Texture adds a cosy element to smooth and shiny surfaces, like polished slate and glass. It also makes a good contrast to the clean metallic lines which are very on-trend for 2013. By introducing textural items in your home, like sculpted wallpapers and complex fabrics, you add warmth and visual impact.
Pattern or texture?
Make a decision: pattern or texture? If you jumble together texture with checks, spots and stripes, it’s too much for the eye to take in and your living spaces end up looking cluttered and messy. It’s all about creative balance. If you have a lovely cushion with textural interest, perhaps with a complicated weave or embroidered surfaces, then be light on pattern. This metallic, textured cushionfrom Asda is just £7 and comes in gold and sliver. For a bolder, more statement piece , this floral textured cushion from The Flower Shop Greenwich is a beautiful investment for £75 plus postage.
Textural paint finishes
Leaving natural layers of old paint on kitchen tables and chairs provides textural depth. Source second-hand furniture from antique shops or you can create your own “distressed” paint finishes on your chosen pieces. If you don’t have the time (or the inclination) this distressed hand-painted chest from Overstock.com is a fine example of the look, or the A Little Distressed online store has many similar items of furniture.

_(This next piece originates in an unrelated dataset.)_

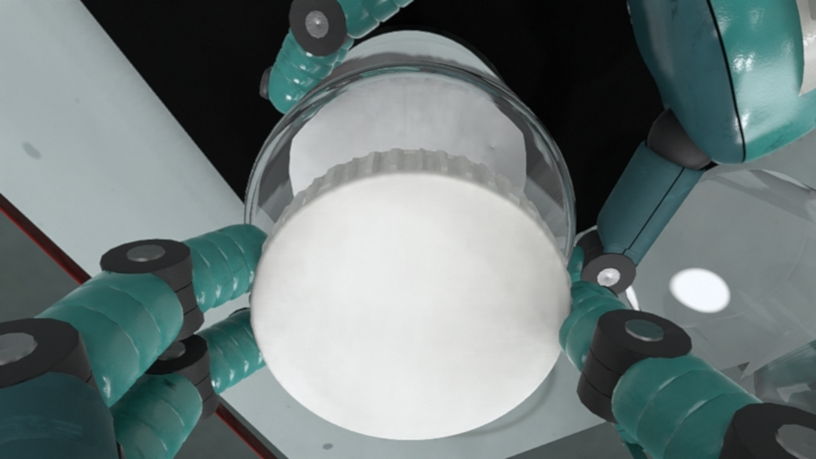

Incorporate more decor trends into your home. Try adding natural elements >>
Texture on walls
Wall tiles can be sculpted, carved and embellished to add texture to any space. Tiles give you the freedom to use as much or as little texture as you want and you can even mix textured tiles with plain tiles. If you are willing to be a bit more bold with your choice, a textured wallpaper will make a major statement. Wallpaper can be flocked, incorporate wood chip, or be decoratively moulded. Wallpaper is a major commitment and isn’t for everyone. If you aren’t quite ready to commit to the look and texture that wallpaper provides, consider stencilling. Stencilling also produces textural interest but it can be easily painted over if you decide it isn’t for you. Try stencilling natural forms like feathers around a mantelpiece or above a bed or consider more graphic patterns to give your room a modern feel.

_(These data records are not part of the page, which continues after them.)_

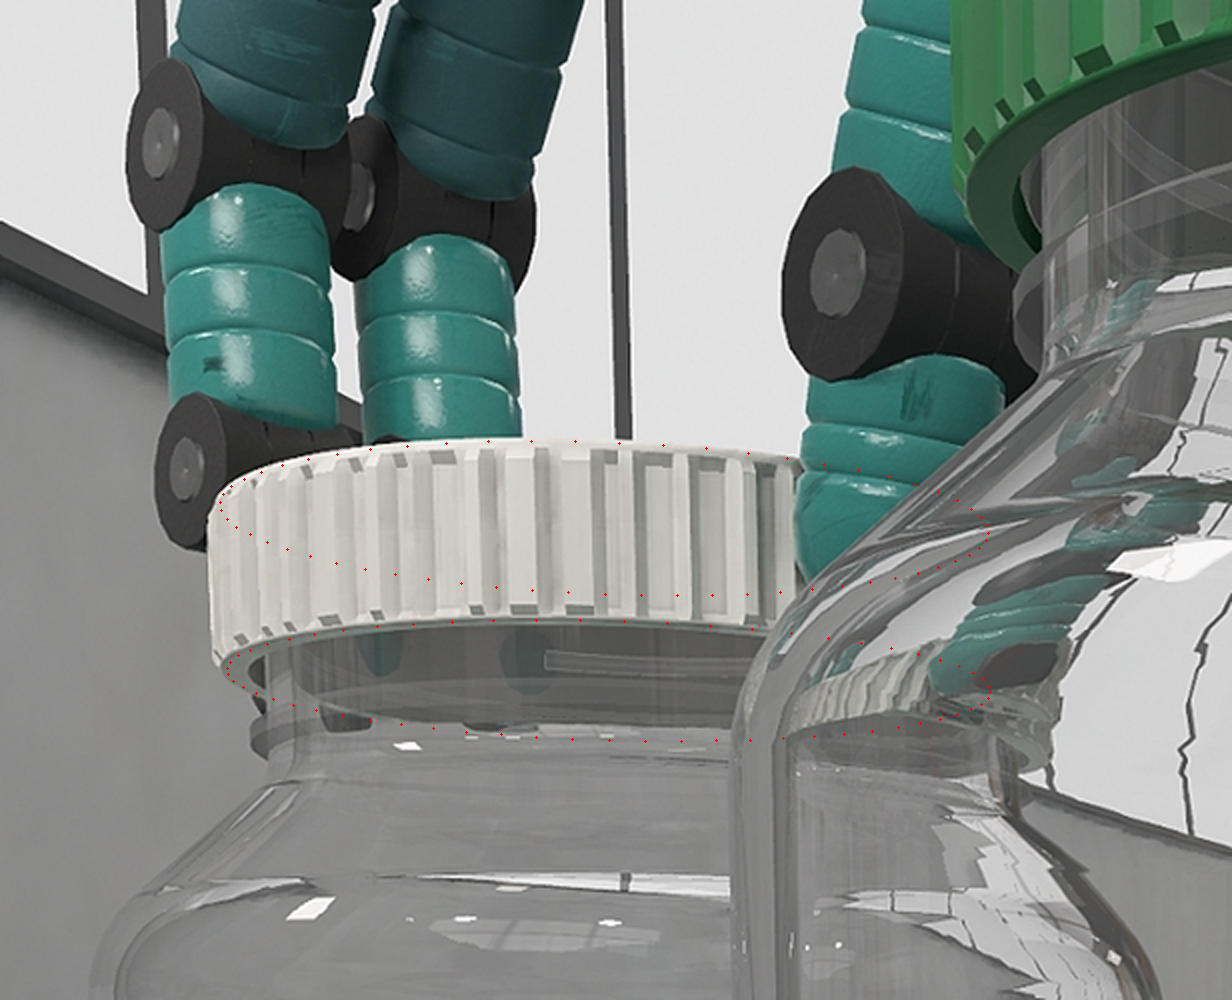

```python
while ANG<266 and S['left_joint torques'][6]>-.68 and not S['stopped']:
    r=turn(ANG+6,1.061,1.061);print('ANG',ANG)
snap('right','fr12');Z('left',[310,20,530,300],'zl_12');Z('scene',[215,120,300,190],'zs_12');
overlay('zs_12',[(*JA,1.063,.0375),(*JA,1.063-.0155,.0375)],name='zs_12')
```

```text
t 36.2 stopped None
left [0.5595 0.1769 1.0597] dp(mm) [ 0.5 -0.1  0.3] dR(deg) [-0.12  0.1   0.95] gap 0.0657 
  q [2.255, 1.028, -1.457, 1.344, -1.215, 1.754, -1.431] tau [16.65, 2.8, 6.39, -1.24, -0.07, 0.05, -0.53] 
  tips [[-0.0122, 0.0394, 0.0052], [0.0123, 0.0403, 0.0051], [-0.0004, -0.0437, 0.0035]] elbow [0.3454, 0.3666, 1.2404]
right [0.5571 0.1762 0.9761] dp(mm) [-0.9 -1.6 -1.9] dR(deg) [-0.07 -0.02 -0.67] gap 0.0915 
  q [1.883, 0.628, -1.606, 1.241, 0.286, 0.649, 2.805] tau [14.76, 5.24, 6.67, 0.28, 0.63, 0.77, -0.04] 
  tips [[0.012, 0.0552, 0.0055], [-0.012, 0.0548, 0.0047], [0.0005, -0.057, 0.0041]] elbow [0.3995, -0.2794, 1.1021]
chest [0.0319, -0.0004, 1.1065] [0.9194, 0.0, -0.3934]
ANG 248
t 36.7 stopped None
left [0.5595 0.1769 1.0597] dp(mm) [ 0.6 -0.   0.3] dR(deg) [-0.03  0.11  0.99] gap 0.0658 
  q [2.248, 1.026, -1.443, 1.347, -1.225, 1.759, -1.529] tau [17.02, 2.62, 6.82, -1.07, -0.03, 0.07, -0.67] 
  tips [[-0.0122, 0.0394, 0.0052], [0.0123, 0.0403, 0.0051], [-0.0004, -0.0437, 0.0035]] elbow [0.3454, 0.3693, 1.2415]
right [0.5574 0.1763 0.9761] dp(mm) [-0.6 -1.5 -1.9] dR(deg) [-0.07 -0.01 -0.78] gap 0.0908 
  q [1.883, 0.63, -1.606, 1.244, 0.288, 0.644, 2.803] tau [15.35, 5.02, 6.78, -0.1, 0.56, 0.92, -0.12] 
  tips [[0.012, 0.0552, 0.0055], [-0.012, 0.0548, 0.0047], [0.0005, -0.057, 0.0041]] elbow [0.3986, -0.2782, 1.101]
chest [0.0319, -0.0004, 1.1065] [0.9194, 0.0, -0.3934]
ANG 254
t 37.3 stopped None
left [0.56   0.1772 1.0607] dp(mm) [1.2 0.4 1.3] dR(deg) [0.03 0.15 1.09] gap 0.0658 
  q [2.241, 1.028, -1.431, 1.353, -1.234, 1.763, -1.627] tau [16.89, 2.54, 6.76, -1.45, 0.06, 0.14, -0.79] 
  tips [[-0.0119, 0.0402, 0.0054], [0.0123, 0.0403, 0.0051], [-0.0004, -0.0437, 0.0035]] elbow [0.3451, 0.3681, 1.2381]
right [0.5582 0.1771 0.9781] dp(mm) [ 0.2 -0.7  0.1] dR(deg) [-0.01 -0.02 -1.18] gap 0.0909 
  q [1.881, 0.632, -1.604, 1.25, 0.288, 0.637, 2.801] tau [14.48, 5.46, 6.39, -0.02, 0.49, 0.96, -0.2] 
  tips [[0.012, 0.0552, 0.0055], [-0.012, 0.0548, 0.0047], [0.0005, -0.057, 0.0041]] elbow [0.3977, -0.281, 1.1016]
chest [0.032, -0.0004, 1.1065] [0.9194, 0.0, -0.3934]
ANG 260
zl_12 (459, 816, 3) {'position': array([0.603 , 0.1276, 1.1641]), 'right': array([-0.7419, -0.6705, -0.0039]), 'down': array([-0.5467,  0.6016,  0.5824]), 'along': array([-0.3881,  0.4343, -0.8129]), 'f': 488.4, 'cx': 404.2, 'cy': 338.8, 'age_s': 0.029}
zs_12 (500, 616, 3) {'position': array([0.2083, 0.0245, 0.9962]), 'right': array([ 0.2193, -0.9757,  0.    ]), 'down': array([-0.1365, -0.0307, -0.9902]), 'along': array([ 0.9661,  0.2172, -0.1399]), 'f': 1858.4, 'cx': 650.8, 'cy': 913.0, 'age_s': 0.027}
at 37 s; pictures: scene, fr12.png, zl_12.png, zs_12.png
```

Carved detail in wood and metal
For furniture with a real “wow” factor, the “La Rochelle” range from Homes Direct 365 has a French rococo “antique” look in carved mahogany that will introduce glamour as well as texture to your bedroom. Carving can be effective on mantlepieces and frames, like this pretty wooden picture frame from The Holding Company or this antique hand-carved frame by Paper High at Not on the High Street. Grouping together different shapes and sizes of mirrors on a wall also produces texture, as well as interesting changes in light.
Natural textures and forms
The depth of pattern in smooth marble finishes or the creative positioning of pebbles, plants and crystals can all lend textural interest to a room. By mixing rough finishes with smooth, hard with soft, you build up layers of interest.
If you have a small space to decorate, remember that adding lots of textures will visually diminish the proportions of the room. If you want a light, airy feeling in a confined area keep textures to a minimum for maximum impact.